Panel #1: Smuggling of migrants

Statement held in Vienna, 4 - 5 September 2017.

Norway agrees that the GCM in the area of migrant smuggling should build on existing international instruments, namely the UN Convention against Transnational Organized Crime. The supplementing protocol against smuggling of migrants imposes on states an obligation to adopt legislation and other measures to establish migrant smuggling as a criminal offence. In Norway, the police addresses migrant smuggling as part of the persecution of organized international crime.

In a state perspective, migrant smuggling constitutes a circumvention of migration regulation. As such, it is detrimental to all efforts to create a safe, orderly and regular migration. It reduces the development potential of migration. Furthermore, wealth in the hands of criminal gangs engaged in migrants smuggling is damaging to governments’ efforts to exert authority at their borders and at their territories.  Stability and security are at risk as extortion and taxation of smuggling is financing terror and conflict in transit countries. Wide spread corruption in countries of origin and transit makes smuggling possible and a lucrative business.

While trying to combat the smuggling business we must not lose sight of possible protection needs of smuggled migrants. First, the non-refoulment principle must be fully respected. Access to basic social services and to status determination procedures should be ensured for those claiming needs for international protection.

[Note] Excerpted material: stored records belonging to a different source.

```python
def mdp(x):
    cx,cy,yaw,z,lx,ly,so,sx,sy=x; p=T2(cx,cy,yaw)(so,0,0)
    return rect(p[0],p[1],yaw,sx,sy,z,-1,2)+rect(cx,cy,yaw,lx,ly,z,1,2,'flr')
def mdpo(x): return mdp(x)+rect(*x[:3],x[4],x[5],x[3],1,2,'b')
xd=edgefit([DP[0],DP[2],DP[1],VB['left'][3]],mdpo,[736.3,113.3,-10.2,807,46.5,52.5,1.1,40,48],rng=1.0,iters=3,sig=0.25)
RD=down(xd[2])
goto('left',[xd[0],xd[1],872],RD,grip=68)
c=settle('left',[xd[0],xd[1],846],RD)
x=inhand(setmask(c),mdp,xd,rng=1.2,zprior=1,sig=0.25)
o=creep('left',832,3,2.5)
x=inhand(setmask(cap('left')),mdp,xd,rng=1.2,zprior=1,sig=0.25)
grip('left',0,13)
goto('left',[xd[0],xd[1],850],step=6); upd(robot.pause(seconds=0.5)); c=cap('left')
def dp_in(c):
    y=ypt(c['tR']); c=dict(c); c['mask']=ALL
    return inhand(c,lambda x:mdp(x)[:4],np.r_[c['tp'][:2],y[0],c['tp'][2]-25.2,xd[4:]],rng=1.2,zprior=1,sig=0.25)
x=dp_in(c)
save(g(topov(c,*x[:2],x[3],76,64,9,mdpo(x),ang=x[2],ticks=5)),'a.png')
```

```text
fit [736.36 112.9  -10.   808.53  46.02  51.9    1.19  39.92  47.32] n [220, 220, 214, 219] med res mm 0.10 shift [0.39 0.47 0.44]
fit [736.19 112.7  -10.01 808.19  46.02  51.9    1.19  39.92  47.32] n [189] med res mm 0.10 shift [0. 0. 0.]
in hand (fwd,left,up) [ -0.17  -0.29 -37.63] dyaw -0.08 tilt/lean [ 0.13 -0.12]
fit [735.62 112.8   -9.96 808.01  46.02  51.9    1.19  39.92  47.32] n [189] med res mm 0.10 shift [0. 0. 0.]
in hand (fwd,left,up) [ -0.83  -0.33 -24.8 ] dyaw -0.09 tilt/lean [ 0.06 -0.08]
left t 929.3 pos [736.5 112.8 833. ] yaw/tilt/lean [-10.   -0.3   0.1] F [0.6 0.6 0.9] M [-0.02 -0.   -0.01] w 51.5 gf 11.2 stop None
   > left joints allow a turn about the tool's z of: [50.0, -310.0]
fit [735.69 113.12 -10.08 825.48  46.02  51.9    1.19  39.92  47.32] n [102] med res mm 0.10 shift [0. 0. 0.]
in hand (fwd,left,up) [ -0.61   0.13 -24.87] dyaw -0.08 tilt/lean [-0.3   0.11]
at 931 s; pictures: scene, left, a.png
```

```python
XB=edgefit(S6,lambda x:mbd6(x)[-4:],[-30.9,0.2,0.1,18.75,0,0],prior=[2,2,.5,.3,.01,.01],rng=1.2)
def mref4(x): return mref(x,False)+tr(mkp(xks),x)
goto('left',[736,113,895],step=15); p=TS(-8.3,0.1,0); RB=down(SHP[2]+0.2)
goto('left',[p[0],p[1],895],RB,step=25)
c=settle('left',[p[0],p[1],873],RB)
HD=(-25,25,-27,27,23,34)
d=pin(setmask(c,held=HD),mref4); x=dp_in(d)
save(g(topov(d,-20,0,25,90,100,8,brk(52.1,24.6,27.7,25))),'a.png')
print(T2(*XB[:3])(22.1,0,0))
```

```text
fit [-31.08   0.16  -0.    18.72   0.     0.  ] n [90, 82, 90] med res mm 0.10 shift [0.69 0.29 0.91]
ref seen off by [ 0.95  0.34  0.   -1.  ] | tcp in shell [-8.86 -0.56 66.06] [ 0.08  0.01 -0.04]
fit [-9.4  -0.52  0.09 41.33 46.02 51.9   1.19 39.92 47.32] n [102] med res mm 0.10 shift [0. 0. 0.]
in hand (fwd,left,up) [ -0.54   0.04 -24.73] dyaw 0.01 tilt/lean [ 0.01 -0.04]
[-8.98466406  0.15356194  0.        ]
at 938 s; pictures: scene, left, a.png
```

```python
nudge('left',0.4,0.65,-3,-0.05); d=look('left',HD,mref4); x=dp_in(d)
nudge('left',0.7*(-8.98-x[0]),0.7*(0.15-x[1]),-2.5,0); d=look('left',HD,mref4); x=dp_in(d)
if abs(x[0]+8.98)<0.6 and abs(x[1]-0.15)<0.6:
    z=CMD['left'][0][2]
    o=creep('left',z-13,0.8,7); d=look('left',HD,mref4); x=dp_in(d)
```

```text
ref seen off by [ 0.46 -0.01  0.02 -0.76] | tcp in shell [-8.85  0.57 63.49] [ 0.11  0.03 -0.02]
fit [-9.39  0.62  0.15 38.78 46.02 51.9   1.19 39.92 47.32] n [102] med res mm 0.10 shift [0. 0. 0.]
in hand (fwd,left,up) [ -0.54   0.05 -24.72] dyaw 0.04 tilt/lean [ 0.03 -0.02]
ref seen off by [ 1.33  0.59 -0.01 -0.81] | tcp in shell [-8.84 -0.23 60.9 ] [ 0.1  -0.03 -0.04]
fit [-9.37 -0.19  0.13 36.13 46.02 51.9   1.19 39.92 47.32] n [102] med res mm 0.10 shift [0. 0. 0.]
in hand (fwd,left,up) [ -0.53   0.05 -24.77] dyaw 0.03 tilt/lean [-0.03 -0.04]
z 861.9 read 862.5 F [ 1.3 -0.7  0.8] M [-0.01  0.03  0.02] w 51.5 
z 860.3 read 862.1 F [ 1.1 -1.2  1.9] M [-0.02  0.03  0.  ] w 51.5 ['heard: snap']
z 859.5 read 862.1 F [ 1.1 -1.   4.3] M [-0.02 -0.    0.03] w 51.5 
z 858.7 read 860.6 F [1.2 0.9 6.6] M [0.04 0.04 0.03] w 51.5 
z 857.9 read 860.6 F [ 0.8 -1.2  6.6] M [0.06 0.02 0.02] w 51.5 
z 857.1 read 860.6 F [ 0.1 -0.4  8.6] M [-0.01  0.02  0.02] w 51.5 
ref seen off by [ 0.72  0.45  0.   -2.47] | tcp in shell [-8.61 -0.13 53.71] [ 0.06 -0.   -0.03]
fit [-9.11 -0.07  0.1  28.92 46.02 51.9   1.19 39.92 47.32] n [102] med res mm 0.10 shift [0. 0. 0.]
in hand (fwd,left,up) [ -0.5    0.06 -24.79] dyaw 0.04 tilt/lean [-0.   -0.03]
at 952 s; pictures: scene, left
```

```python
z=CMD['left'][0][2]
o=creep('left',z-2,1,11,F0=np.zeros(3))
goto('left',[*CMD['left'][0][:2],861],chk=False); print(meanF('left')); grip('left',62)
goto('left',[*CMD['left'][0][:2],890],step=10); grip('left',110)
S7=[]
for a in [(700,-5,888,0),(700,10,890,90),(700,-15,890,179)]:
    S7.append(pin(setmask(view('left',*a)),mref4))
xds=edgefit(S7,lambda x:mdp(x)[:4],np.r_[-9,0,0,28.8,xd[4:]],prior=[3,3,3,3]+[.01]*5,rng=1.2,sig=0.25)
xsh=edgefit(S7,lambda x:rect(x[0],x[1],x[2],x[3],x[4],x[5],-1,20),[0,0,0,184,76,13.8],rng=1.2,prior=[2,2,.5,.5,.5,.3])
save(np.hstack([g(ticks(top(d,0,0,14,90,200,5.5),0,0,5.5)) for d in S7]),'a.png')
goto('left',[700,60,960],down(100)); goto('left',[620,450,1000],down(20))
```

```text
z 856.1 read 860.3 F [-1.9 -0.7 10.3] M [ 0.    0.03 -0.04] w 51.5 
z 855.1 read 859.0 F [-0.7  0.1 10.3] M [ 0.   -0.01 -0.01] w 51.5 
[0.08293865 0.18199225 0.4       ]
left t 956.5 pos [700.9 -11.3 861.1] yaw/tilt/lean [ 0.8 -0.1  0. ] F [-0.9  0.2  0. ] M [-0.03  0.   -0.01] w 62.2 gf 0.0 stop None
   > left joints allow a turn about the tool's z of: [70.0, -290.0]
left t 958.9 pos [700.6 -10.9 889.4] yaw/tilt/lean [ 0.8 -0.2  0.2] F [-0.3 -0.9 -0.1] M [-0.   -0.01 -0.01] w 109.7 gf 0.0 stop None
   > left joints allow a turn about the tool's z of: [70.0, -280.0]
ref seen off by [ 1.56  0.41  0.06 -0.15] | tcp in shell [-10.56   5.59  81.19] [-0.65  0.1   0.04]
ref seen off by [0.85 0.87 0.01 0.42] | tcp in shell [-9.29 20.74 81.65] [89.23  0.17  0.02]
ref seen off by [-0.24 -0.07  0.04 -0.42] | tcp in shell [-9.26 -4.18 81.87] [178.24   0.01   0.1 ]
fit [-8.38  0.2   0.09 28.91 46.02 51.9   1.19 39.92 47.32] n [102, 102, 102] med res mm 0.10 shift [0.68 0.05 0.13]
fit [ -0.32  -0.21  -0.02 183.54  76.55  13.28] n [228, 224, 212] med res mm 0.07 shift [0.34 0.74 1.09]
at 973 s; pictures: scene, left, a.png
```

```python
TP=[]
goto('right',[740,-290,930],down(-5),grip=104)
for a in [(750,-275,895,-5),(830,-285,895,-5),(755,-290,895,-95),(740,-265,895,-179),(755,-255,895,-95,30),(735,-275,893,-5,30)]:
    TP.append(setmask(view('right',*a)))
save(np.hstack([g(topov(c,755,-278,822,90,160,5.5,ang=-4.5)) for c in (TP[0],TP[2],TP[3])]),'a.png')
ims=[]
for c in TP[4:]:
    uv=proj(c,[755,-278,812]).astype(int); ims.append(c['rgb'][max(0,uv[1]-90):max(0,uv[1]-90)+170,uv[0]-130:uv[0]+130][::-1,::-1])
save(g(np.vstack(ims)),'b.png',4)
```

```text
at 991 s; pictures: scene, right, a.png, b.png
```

In line with the provisions of the Palermo Convention, we expect state parties to facilitate and accept the return of own smuggled nationals if they fail to meet residency requirements of another state.

Over the last few years, many thousand smuggled migrants have lost their lives in the Mediterranean. That is intolerable. Norwegian rescue ships have saved the lives of many migrants attempting to cross the Mediterranean in small dangerous vessels. Countries on both sides of the sea should co-operate and join forces to combat the business of migrant smuggling. Efforts are under way, and they seem to bear fruit.

Law enforcement officers on board the ships gather intelligence about possible organisers. We would like to underline the importance that all national law enforcement agencies report cases of migrant smuggling to national contact points for further dissemination.

Norway participates in efforts by Europol in fighting ruthless migrant smuggling networks. The European Migrant Smuggling Centre (EMSC) formed in 2016 is a valuable tool, as well as the analytical projects in this area. We wish to underline that in most countries law enforcement agencies at the national level will need analytical and intelligence support from international partner institutions in order to prioritize which networks to investigate.

The role of law enforcement in fighting illegal smuggling networks is important. Equally important, as a preventive measure, is the need to show potential irregular migrants that paying networks large sums of money to be smuggled to a country where you do not have the right to stay, does not pay off.